I don’t really know the demographic of folks commenting on this news story – it seems to me it brought out some of the lunatics. Maybe they’re just average Canadians. Whatever the case, I think it says something both powerful and clear about public perception of the church.

Hordes of commenters tell the church to go and focus on managing their own problems and issues, insinuating that concern with dirty oil has nothing to do with religious belief. No matter how hard we try to battle back against Lynn White Jr., there’s still a lot of work to be done.

But today I’m not writing to defend the church. I’m writing to suggest that the church has painted herself into a corner.

Sure there are fantastic organisations like Kairos and CPJ who are engaging in justice and policy issues. There are individual Christians, churches and denominations who run social services, care for the poor, who are seeking to lead the way in environmental stewardship. There’s all kinds of good stuff.

And yet, somehow this caricature of Christians is still out there. My suspicion is that part of the problem is that Christians with a social conscience are not nearly as visible as those who are concerned simply with saving souls and blowing up the earth so Jesus can come back sooner.

I’m not suggesting the development of a media arm for the socially conscious parts of the church. Rather, I’m suggesting that those old mainline liberals simply need to recover some of the evangelicalism they long ago abandoned.

Some readers may have just started to choke.

To clarify – what I’m suggesting is that those folks in the mainline need to share the good news of a more fulsome gospel, rather than shuddering in a corner, waiting for the death blow to their dwindling congregations.

Because seriously, God is at work in all corners of the church, God is practicing resurrection throughout the world, and we all need to testify to this transformative work that is taking place throughout our world. It will do us no good to hide it under a bushel, or whatever…

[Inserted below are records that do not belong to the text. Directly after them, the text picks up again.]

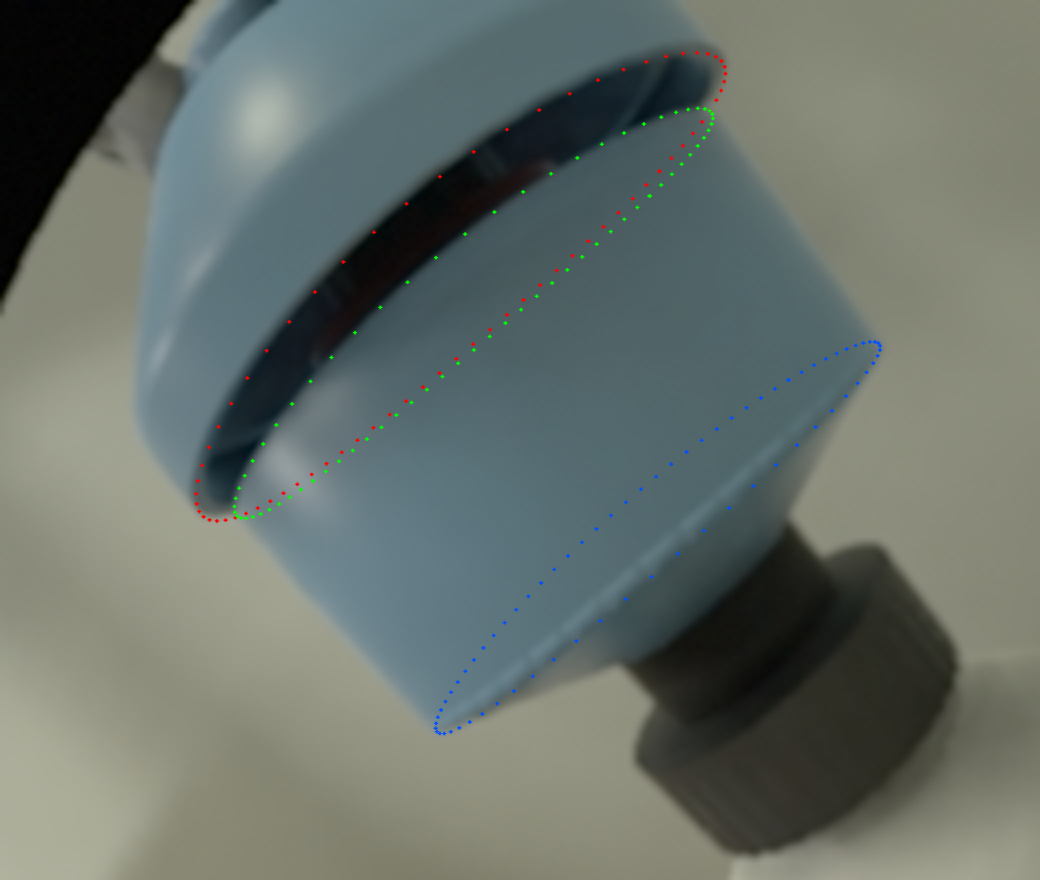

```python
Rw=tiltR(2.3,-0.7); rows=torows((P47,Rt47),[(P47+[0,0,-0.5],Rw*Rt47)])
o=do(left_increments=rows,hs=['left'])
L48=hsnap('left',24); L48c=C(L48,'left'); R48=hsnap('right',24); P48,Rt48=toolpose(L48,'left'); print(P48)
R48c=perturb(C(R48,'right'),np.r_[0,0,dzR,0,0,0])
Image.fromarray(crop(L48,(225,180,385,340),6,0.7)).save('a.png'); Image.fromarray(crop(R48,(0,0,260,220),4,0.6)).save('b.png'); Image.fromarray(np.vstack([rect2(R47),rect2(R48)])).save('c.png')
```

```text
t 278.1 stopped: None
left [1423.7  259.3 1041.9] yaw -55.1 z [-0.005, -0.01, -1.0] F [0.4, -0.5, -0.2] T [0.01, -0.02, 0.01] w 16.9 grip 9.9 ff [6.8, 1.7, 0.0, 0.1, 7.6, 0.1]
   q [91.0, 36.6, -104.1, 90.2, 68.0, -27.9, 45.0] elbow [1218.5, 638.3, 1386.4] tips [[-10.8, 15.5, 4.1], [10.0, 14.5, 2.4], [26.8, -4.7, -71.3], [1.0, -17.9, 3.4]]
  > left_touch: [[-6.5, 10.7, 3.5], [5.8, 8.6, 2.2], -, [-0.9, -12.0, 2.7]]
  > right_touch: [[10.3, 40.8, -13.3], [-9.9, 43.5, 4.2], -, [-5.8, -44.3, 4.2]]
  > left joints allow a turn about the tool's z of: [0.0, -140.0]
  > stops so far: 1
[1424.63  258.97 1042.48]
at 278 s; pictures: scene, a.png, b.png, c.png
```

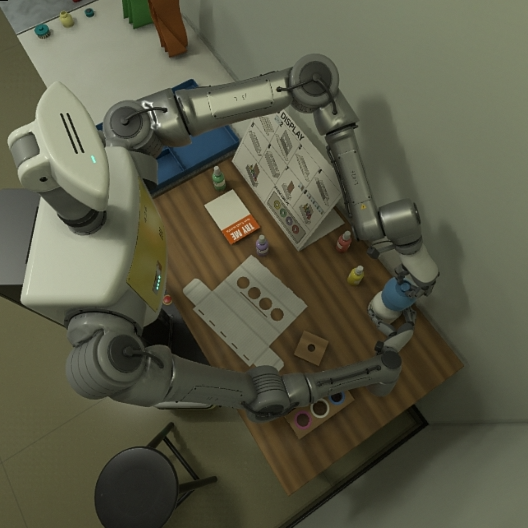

The answer to reductionistic evangelism is not no evangelism. It’s about sharing the good news in as full a manner as we humans possibly can. I suppose I get the fear of those who might rather consider themselves post-evangelical, amongst other things. The PR campaign is a slow slog and an uphill battle. But it’s not just about PR. It’s about embodying the good news of Jesus Christ in word and deed.

My suspicion is that if more socially conscious Christians actually lived this social engagement out in the midst of their communities – if our churches actually connected with the people and institutions around them – some of these comments would, over time change. If you’ve never met a socially conscious Christian, you’re more likely to caricature and stereotype.

But if you’ve met one in the flesh, it becomes harder to do so. So I guess what I’m saying on this Victoria Day Monday is that I simply wish that more Christians would get off their hands to both live and tell the story of Jesus, proclaiming as full a gospel as humanly possible. Not just to counteract the ignorance of posters to the CBC website (altho perhaps CBC would be grateful) but also to just get on with what we’re supposed to be up to.

You know, things like a long afternoon drive in the country, or throwing pound after pound of factory farmed meat on the gas-fueled grill. Happy Victoria Day, Canada!

Andrew Stephens-Rennie on FacebookAndrew Stephens-Rennie on Twitter
Andrew Stephens-Rennie
Andrew is a writer, dreamer and organizer with a keen interest in developing leaders in faith, compassion and justice.

He currently serves as the Director of Missional Renewal for the Anglican Diocese of Kootenay on the unceded territories of the Sinixt, Syilx, and Ktunaxa nations. He previously served as the Director of Ministry Innovation at Christ Church Cathedral in Vancouver, BC.

Andrew is cofounder and contributing editor at www.empireremixed.com, and co-editor of "A Sort of Homecoming: Essays Honoring the Academic and Community Work of Brian Walsh" with Marcia Boniferro and Amanda Jagt.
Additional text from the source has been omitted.